KETIK, SURABAYA – Ratusan siswa di kawasan Tembok Dukuh, Surabaya mengeluhkan mual dan Muntah-Muntah, diduga usai mengonsumsi Makanan Bergizi Gratis (MBG) Senin, 11 Mei 2026.
Kepala Puskesmas Tembok Dukuh, Surabaya, drg Tyas Pranadani mengiyakan adanya kejadian keracunan tersebut. Ia menjelaskan, siswa yang mengalami keracunan dilaporkan dari 12 sekolah.
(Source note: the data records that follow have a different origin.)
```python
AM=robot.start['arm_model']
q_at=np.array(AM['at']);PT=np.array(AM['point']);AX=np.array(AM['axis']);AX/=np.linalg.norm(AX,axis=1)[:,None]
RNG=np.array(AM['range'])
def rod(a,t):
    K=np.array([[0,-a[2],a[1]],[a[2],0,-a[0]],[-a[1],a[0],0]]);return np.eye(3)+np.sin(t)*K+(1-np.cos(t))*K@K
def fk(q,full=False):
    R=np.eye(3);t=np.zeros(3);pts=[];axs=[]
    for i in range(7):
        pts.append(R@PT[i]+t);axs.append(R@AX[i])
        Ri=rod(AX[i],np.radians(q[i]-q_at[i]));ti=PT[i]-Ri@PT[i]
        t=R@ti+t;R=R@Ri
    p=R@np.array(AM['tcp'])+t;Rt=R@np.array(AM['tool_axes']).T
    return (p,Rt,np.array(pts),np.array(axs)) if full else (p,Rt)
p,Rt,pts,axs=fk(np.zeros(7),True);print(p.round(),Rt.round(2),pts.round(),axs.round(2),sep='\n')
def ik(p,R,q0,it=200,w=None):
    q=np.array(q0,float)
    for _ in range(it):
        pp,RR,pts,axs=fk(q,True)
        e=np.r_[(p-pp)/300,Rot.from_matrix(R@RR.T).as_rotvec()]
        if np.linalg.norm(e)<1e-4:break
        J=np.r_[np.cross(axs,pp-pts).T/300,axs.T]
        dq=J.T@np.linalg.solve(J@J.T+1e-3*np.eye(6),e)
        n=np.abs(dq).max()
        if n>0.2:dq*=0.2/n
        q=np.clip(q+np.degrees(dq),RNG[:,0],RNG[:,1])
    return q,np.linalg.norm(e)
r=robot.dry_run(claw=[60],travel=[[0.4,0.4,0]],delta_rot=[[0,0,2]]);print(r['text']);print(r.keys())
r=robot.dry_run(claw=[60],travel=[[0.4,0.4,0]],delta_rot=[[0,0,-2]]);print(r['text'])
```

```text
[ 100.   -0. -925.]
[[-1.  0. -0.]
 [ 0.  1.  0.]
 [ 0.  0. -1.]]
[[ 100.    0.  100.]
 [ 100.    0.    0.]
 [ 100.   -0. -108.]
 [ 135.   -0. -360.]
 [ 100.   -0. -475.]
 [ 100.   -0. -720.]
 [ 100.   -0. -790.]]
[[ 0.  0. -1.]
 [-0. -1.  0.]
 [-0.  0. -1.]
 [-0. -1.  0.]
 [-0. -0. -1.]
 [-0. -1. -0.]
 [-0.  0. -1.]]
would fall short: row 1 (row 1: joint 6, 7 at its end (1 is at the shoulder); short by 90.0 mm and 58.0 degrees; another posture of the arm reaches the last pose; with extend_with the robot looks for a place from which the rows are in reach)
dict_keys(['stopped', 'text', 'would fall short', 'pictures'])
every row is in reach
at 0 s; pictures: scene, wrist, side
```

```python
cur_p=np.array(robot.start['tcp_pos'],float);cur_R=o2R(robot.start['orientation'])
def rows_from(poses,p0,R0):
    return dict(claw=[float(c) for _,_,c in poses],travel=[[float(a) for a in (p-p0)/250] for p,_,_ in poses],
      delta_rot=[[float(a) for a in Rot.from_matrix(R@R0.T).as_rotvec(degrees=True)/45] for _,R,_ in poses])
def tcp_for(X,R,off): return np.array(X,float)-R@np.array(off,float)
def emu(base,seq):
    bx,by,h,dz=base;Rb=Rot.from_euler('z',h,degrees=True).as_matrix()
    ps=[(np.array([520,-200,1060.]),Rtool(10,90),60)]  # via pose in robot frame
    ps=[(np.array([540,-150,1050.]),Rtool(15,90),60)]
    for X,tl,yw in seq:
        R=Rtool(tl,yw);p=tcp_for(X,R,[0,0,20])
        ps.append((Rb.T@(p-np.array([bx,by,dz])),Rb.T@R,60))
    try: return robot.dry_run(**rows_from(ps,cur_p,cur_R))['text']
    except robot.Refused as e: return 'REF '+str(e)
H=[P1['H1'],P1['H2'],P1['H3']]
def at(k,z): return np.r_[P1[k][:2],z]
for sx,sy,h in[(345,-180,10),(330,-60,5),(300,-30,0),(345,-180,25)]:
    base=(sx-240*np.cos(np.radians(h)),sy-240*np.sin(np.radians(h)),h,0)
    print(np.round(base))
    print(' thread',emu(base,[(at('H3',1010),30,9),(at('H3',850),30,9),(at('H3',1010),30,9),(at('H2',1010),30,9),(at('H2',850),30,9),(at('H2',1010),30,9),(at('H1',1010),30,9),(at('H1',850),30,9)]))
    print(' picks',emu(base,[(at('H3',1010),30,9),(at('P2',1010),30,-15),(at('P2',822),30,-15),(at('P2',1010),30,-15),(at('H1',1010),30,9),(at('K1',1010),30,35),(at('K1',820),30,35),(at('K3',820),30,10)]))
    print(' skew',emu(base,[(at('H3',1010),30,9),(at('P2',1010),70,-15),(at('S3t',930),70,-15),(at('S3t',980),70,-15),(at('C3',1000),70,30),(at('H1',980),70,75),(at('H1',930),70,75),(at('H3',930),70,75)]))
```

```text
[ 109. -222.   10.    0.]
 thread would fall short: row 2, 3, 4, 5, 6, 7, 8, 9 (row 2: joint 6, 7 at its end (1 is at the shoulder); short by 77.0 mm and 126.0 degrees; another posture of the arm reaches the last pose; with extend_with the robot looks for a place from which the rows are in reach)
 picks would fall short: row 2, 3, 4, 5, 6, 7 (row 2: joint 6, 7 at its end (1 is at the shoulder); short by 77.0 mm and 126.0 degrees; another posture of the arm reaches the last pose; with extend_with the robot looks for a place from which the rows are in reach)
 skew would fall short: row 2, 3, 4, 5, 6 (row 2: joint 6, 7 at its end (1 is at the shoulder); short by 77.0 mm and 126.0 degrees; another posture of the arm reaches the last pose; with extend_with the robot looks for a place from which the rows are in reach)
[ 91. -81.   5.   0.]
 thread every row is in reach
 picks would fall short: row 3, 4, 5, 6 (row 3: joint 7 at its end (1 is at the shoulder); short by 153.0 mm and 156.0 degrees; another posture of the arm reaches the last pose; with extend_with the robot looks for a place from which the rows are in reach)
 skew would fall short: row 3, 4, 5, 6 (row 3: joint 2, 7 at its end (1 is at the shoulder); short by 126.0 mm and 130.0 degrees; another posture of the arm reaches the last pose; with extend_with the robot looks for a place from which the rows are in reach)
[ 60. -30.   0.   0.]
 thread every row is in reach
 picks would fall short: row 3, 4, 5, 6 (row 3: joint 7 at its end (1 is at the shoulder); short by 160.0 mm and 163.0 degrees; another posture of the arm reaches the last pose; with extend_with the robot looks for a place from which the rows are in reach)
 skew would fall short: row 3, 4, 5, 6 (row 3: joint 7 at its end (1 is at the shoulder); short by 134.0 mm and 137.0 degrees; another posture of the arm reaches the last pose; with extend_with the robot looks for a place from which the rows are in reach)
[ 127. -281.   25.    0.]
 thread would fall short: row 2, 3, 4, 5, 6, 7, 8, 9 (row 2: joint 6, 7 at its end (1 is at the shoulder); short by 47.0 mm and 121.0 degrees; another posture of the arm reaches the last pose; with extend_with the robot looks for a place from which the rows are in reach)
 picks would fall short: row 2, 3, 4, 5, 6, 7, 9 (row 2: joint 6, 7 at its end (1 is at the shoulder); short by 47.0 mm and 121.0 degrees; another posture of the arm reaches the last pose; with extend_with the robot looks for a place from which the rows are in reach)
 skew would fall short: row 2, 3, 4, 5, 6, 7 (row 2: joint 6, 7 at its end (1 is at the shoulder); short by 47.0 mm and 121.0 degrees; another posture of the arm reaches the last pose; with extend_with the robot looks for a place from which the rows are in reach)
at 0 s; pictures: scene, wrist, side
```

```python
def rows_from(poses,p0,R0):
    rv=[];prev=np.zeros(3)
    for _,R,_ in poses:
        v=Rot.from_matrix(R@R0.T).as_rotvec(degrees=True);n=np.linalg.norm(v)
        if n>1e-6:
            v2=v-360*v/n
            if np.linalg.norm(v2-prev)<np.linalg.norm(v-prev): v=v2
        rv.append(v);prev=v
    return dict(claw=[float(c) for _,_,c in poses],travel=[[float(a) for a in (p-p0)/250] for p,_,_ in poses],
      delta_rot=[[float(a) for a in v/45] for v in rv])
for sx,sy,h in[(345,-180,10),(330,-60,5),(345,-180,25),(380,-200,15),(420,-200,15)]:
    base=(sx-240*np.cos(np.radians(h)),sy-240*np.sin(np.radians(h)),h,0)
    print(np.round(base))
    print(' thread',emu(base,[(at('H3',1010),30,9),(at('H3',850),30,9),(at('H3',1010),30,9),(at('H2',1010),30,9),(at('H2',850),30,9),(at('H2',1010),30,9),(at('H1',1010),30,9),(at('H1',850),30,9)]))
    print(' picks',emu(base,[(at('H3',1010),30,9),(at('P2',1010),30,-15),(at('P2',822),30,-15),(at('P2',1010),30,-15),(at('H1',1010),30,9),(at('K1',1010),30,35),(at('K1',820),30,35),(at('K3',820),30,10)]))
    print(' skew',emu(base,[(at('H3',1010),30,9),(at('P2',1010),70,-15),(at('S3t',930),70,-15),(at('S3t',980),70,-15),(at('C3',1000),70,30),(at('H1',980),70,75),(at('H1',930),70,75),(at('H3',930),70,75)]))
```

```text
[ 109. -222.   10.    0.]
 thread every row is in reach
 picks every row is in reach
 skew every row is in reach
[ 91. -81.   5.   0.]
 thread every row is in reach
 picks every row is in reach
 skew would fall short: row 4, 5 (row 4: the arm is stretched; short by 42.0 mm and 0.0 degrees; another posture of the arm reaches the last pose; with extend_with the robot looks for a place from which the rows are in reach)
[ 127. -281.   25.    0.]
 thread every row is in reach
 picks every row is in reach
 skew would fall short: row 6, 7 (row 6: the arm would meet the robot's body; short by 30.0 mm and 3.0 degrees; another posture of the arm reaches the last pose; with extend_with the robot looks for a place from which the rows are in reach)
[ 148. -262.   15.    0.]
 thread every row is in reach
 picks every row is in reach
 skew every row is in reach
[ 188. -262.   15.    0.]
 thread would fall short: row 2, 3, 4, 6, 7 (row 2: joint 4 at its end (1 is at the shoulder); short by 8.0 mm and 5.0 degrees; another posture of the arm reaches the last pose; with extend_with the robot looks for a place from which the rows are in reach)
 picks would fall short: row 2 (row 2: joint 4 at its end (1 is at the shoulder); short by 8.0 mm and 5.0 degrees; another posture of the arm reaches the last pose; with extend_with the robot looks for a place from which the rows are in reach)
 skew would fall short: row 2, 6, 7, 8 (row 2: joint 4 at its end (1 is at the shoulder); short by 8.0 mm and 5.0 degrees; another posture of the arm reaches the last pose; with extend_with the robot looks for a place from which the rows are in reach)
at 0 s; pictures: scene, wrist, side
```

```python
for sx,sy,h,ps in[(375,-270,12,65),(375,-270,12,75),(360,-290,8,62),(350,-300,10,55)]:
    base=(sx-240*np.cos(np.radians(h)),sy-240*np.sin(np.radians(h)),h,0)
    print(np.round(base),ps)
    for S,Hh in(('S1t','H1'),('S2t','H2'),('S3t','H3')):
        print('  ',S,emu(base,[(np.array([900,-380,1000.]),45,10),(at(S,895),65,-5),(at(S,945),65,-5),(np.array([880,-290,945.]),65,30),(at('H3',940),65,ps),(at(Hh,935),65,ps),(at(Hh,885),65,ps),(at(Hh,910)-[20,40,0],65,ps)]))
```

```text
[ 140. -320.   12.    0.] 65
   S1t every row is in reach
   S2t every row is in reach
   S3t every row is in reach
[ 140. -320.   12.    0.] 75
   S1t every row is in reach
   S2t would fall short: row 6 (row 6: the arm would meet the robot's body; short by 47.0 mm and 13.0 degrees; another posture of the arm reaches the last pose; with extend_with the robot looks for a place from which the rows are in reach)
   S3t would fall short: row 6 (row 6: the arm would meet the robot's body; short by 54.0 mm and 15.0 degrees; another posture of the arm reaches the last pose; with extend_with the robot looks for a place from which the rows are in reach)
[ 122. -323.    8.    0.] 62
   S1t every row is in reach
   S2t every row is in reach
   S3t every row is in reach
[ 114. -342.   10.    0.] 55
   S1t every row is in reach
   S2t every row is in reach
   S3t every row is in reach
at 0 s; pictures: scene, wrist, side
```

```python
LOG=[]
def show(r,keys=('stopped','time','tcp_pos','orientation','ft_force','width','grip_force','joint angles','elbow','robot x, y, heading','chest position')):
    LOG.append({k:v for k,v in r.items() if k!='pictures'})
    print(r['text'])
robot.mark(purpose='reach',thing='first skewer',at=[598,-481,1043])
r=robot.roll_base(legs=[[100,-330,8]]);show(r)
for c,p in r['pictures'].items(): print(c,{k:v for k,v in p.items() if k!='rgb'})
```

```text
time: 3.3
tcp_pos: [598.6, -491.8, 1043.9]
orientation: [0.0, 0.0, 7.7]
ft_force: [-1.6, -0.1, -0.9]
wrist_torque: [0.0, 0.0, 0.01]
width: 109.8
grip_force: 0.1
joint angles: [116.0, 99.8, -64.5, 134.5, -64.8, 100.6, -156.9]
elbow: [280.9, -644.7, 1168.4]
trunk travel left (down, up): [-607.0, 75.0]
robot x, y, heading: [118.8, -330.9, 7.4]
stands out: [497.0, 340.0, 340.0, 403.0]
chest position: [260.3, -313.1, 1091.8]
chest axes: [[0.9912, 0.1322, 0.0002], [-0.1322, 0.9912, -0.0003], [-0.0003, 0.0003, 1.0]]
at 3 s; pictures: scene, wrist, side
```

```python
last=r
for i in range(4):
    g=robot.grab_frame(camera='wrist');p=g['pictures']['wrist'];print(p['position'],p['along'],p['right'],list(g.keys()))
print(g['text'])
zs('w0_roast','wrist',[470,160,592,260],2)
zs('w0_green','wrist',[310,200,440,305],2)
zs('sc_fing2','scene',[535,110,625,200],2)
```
"Ada dari SD, TK, dan SMP. Jadi random," katanya dikutip dari keterangan resmi.
Ia melanjutkan, gejala siswa yang mengalami keracunan seperti pusing, mual, muntah.
"Sejauh ini yang kami dapatkan, datanya itu hampir 200 siswa. Hampir semua sudah kami tangani," lanjutnya.
Baca Juga:
Ketua PPIH Embarkasi Surabaya Minta JCH Jaga Kondisi di Tengah Cuaca Panas Arab SaudiSelain dilarikan ke Puskesmas Tembok Dukuh, siswa yang mengalami keracunan ini juga sebagian dilarikan ke Rumah Sakit IBI, Surabaya.
"Kalau yang dibawa ke Rumah Sakit IBI ini mungkin kurang lebih 100-an. Datanya masih kami update lagi. Kemudian ada yang kami datangi di sekolah dari pihak puskesmas," ungkapnya.
Petugas puskesmas datang ke sekolah karena siswa mengalami gejala ringan. Sehingga masih memungkinkan masih bisa ditangani dengan segera.
"Karena gejalanya masih ringan, masih memungkinkan kami tangani. Kami obati di tempat. Ada beberapa sekolah, kemudian juga ada yang datang ke puskesmas dan Alhamdulillah semuanya gejalanya masih ringan," tuturnya. (*)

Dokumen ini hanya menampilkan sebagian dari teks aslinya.